The framework performs well in emotionally charged situations where people need psychological guidance through transitions.
According to Think Insights research, TechSolutions Inc. successfully applied the model when transitioning from hardware sales to software-as-a-service solutions, helping staff navigate emotional challenges while reducing pushback and improving adaptability.
Another research from Butler University Libraries shows that they used the Bridges’ transition model during their cloud-based system migration. Initial assessments showed 47% of staff were prepared for change, with 77% successfully progressing to the "New Beginning" stage after implementation.

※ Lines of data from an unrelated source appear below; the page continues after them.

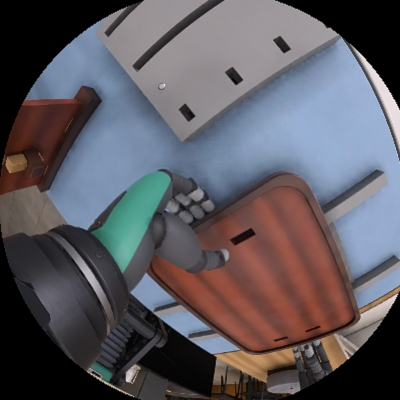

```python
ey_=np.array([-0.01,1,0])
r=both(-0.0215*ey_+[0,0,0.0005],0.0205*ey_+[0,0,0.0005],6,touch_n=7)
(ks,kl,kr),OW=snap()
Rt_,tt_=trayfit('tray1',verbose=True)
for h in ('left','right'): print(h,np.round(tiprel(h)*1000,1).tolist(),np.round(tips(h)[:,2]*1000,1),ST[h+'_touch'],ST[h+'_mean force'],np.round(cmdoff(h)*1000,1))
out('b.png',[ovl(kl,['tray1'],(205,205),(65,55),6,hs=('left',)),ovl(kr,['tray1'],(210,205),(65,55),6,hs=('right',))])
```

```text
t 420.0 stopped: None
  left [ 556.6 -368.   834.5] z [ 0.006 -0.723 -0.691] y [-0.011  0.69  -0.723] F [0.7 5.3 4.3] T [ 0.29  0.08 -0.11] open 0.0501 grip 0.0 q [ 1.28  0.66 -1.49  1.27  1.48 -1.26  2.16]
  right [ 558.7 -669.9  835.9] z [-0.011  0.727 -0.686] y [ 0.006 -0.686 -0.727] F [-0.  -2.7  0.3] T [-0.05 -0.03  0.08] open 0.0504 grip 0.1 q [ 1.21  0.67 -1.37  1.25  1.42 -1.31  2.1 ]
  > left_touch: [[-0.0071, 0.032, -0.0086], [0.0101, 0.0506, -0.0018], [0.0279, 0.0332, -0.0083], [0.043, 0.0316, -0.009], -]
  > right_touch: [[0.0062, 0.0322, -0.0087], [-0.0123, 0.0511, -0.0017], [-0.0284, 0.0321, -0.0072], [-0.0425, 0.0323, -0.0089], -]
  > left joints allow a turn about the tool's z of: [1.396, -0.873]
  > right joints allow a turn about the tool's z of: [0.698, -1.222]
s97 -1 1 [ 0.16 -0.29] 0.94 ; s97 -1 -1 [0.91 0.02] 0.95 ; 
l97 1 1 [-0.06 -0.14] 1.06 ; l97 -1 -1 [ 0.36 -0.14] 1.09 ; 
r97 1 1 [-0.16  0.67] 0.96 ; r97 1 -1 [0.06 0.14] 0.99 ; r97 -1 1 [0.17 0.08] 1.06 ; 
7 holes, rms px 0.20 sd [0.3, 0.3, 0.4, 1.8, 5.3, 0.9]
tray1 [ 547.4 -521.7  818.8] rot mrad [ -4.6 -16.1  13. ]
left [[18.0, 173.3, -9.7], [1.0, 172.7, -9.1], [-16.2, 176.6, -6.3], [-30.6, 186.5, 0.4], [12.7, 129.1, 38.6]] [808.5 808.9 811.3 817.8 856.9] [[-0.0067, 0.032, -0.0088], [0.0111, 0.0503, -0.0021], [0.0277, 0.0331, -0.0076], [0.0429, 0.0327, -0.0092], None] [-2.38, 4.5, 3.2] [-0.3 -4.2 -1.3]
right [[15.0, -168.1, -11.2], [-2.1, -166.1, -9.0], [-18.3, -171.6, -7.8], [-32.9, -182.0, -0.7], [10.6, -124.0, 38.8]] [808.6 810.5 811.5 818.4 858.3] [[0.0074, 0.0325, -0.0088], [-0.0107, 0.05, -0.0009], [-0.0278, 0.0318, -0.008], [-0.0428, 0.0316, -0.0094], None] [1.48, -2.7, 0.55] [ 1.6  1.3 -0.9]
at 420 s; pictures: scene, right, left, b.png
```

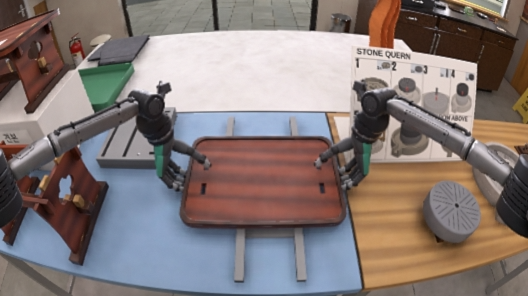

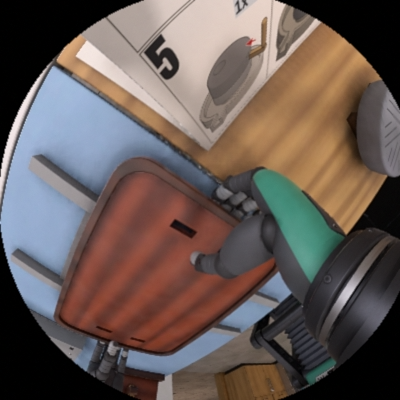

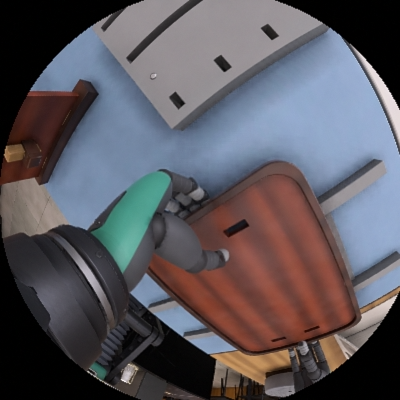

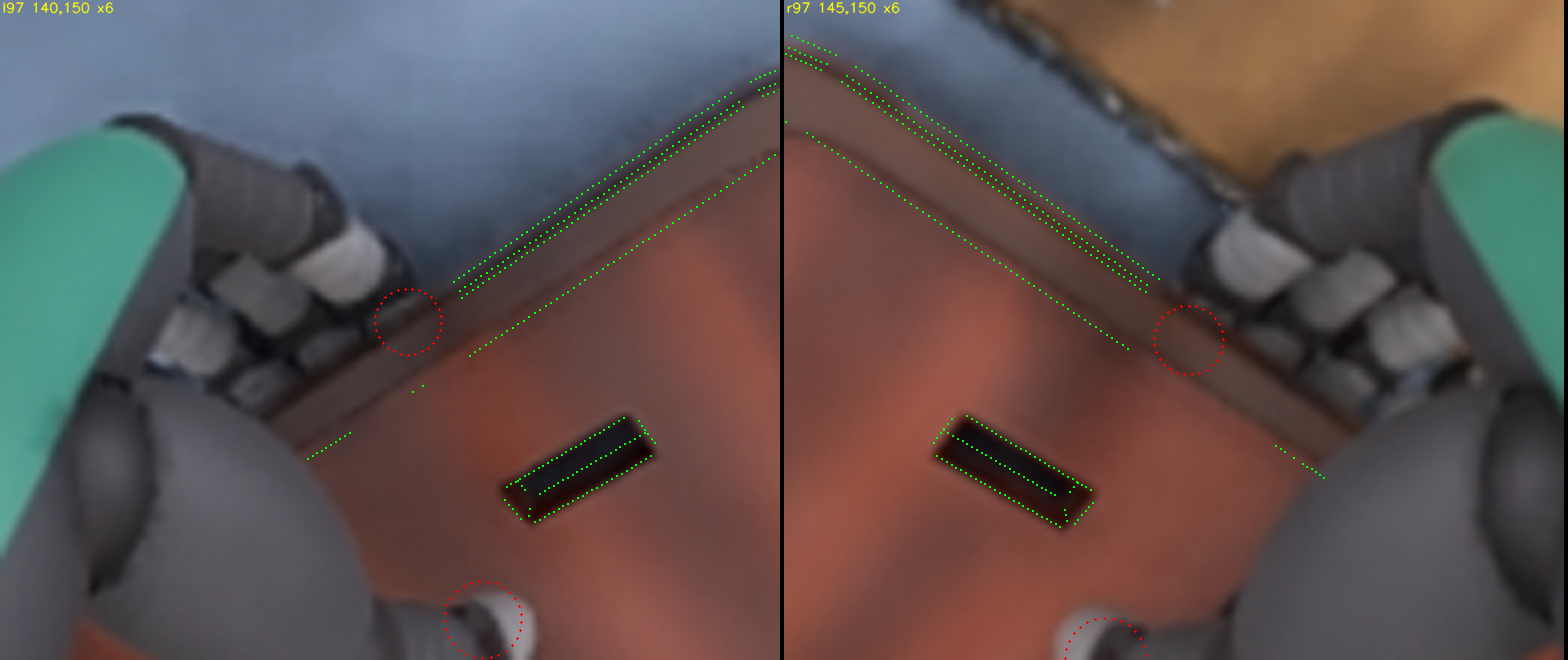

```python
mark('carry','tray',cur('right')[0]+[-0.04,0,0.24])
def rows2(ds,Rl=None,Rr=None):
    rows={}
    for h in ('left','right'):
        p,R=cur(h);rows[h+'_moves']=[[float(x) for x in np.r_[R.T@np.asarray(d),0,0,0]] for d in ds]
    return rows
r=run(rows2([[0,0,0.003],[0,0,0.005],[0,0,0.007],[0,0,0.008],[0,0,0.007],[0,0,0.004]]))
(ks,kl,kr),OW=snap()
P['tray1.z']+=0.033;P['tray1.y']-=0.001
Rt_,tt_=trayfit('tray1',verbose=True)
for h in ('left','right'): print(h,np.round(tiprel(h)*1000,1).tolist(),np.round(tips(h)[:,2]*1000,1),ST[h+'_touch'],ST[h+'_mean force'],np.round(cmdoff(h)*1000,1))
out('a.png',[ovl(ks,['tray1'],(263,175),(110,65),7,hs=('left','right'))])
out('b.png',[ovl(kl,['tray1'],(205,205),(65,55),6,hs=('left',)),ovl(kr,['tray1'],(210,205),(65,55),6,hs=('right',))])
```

According to William Bridges Associates' research, the model's advantage is its focus on the human element of change by acknowledging the psychological journey or experience of the individual. It offers a clear pathway for managing emotional reactions and highlights the importance of ongoing communication during transitions.
Some experts believe the model has a limited scope since it concentrates mainly on human transition while missing other crucial organizational elements. It doesn’t adequately address the wider organizational context and can place too much emphasis on individual needs versus organizational priorities.
Prosci's analysis adds that the model lacks guidance for measuring progress or results. It provides useful insight into emotional reactions, but falls short of offering a structured process for converting understanding into action.
Family therapist Virginia Satir created her change framework in the 1960s and 70s based on patterns she observed in families and organizations going through transformation.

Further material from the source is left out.